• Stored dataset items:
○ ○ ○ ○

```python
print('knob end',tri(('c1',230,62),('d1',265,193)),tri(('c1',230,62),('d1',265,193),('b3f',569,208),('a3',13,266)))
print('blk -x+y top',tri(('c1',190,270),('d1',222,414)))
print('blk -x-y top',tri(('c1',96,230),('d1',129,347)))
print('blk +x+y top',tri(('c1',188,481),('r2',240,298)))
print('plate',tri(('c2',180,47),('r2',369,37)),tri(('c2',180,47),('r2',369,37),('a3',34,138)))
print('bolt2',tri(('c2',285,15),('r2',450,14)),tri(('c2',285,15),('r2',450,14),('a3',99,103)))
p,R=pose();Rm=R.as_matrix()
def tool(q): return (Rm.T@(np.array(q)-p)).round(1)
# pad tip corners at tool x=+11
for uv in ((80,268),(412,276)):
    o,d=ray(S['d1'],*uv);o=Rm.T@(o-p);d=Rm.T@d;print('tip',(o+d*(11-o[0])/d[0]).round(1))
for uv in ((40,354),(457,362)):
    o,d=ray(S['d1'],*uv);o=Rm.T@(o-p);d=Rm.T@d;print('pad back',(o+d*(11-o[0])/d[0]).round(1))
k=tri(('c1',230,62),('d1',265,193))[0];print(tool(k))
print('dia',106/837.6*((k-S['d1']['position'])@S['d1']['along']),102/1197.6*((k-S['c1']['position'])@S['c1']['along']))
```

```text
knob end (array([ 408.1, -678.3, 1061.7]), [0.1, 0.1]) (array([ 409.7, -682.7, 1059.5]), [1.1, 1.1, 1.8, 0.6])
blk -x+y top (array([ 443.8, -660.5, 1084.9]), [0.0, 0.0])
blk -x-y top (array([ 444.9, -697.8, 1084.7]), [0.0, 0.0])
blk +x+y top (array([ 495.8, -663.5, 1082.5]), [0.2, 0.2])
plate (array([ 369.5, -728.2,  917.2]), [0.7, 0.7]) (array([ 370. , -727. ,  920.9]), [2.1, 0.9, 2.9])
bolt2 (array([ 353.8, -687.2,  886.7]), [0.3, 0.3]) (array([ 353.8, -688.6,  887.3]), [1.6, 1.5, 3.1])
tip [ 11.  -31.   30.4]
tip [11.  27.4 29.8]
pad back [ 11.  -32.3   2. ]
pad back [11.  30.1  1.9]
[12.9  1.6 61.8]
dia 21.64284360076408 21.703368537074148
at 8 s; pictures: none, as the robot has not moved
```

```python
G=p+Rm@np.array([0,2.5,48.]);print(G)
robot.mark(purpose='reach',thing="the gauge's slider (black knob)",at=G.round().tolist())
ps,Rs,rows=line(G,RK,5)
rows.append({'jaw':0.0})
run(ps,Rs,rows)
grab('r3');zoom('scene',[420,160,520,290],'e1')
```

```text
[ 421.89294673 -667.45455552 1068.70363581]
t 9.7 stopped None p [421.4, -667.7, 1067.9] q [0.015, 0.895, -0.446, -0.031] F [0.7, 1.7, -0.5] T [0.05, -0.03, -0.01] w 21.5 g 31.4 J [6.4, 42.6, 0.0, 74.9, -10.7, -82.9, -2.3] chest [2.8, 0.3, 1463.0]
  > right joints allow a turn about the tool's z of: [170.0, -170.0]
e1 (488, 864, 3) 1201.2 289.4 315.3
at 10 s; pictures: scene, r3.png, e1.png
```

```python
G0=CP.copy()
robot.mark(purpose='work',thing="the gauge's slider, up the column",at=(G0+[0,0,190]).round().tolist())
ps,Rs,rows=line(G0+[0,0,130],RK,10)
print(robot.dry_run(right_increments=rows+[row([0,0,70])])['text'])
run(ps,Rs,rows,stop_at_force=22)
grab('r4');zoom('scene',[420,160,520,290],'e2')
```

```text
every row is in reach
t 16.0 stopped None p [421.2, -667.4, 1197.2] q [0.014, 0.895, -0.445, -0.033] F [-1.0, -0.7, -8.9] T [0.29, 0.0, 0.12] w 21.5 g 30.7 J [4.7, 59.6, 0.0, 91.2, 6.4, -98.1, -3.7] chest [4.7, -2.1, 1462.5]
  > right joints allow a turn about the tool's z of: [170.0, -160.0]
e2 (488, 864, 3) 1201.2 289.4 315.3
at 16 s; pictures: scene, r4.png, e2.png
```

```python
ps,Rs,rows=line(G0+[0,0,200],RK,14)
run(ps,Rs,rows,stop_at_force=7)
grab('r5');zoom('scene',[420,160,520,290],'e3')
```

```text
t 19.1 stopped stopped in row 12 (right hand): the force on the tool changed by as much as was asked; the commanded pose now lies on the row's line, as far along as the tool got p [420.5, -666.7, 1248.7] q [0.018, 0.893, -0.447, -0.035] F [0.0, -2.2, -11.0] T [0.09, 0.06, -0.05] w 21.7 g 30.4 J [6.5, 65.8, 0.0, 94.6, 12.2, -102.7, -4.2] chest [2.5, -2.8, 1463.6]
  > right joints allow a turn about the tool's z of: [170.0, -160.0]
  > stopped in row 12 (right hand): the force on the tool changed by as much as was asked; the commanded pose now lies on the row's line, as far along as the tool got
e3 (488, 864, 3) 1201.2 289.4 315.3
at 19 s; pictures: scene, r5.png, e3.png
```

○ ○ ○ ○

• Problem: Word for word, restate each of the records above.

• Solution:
```python
print('knob end',tri(('c1',230,62),('d1',265,193)),tri(('c1',230,62),('d1',265,193),('b3f',569,208),('a3',13,266)))
print('blk -x+y top',tri(('c1',190,270),('d1',222,414)))
print('blk -x-y top',tri(('c1',96,230),('d1',129,347)))
print('blk +x+y top',tri(('c1',188,481),('r2',240,298)))
print('plate',tri(('c2',180,47),('r2',369,37)),tri(('c2',180,47),('r2',369,37),('a3',34,138)))
print('bolt2',tri(('c2',285,15),('r2',450,14)),tri(('c2',285,15),('r2',450,14),('a3',99,103)))
p,R=pose();Rm=R.as_matrix()
def tool(q): return (Rm.T@(np.array(q)-p)).round(1)
# pad tip corners at tool x=+11
for uv in ((80,268),(412,276)):
    o,d=ray(S['d1'],*uv);o=Rm.T@(o-p);d=Rm.T@d;print('tip',(o+d*(11-o[0])/d[0]).round(1))
for uv in ((40,354),(457,362)):
    o,d=ray(S['d1'],*uv);o=Rm.T@(o-p);d=Rm.T@d;print('pad back',(o+d*(11-o[0])/d[0]).round(1))
k=tri(('c1',230,62),('d1',265,193))[0];print(tool(k))
print('dia',106/837.6*((k-S['d1']['position'])@S['d1']['along']),102/1197.6*((k-S['c1']['position'])@S['c1']['along']))
```

```text
knob end (array([ 408.1, -678.3, 1061.7]), [0.1, 0.1]) (array([ 409.7, -682.7, 1059.5]), [1.1, 1.1, 1.8, 0.6])
blk -x+y top (array([ 443.8, -660.5, 1084.9]), [0.0, 0.0])
blk -x-y top (array([ 444.9, -697.8, 1084.7]), [0.0, 0.0])
blk +x+y top (array([ 495.8, -663.5, 1082.5]), [0.2, 0.2])
plate (array([ 369.5, -728.2,  917.2]), [0.7, 0.7]) (array([ 370. , -727. ,  920.9]), [2.1, 0.9, 2.9])
bolt2 (array([ 353.8, -687.2,  886.7]), [0.3, 0.3]) (array([ 353.8, -688.6,  887.3]), [1.6, 1.5, 3.1])
tip [ 11.  -31.   30.4]
tip [11.  27.4 29.8]
pad back [ 11.  -32.3   2. ]
pad back [11.  30.1  1.9]
[12.9  1.6 61.8]
dia 21.64284360076408 21.703368537074148
at 8 s; pictures: none, as the robot has not moved
```

```python
G=p+Rm@np.array([0,2.5,48.]);print(G)
robot.mark(purpose='reach',thing="the gauge's slider (black knob)",at=G.round().tolist())
ps,Rs,rows=line(G,RK,5)
rows.append({'jaw':0.0})
run(ps,Rs,rows)
grab('r3');zoom('scene',[420,160,520,290],'e1')
```

```text
[ 421.89294673 -667.45455552 1068.70363581]
t 9.7 stopped None p [421.4, -667.7, 1067.9] q [0.015, 0.895, -0.446, -0.031] F [0.7, 1.7, -0.5] T [0.05, -0.03, -0.01] w 21.5 g 31.4 J [6.4, 42.6, 0.0, 74.9, -10.7, -82.9, -2.3] chest [2.8, 0.3, 1463.0]
  > right joints allow a turn about the tool's z of: [170.0, -170.0]
e1 (488, 864, 3) 1201.2 289.4 315.3
at 10 s; pictures: scene, r3.png, e1.png
```

```python
G0=CP.copy()
robot.mark(purpose='work',thing="the gauge's slider, up the column",at=(G0+[0,0,190]).round().tolist())
ps,Rs,rows=line(G0+[0,0,130],RK,10)
print(robot.dry_run(right_increments=rows+[row([0,0,70])])['text'])
run(ps,Rs,rows,stop_at_force=22)
grab('r4');zoom('scene',[420,160,520,290],'e2')
```

```text
every row is in reach
t 16.0 stopped None p [421.2, -667.4, 1197.2] q [0.014, 0.895, -0.445, -0.033] F [-1.0, -0.7, -8.9] T [0.29, 0.0, 0.12] w 21.5 g 30.7 J [4.7, 59.6, 0.0, 91.2, 6.4, -98.1, -3.7] chest [4.7, -2.1, 1462.5]
  > right joints allow a turn about the tool's z of: [170.0, -160.0]
e2 (488, 864, 3) 1201.2 289.4 315.3
at 16 s; pictures: scene, r4.png, e2.png
```

```python
ps,Rs,rows=line(G0+[0,0,200],RK,14)
run(ps,Rs,rows,stop_at_force=7)
grab('r5');zoom('scene',[420,160,520,290],'e3')
```

```text
t 19.1 stopped stopped in row 12 (right hand): the force on the tool changed by as much as was asked; the commanded pose now lies on the row's line, as far along as the tool got p [420.5, -666.7, 1248.7] q [0.018, 0.893, -0.447, -0.035] F [0.0, -2.2, -11.0] T [0.09, 0.06, -0.05] w 21.7 g 30.4 J [6.5, 65.8, 0.0, 94.6, 12.2, -102.7, -4.2] chest [2.5, -2.8, 1463.6]
  > right joints allow a turn about the tool's z of: [170.0, -160.0]
  > stopped in row 12 (right hand): the force on the tool changed by as much as was asked; the commanded pose now lies on the row's line, as far along as the tool got
e3 (488, 864, 3) 1201.2 289.4 315.3
at 19 s; pictures: scene, r5.png, e3.png
```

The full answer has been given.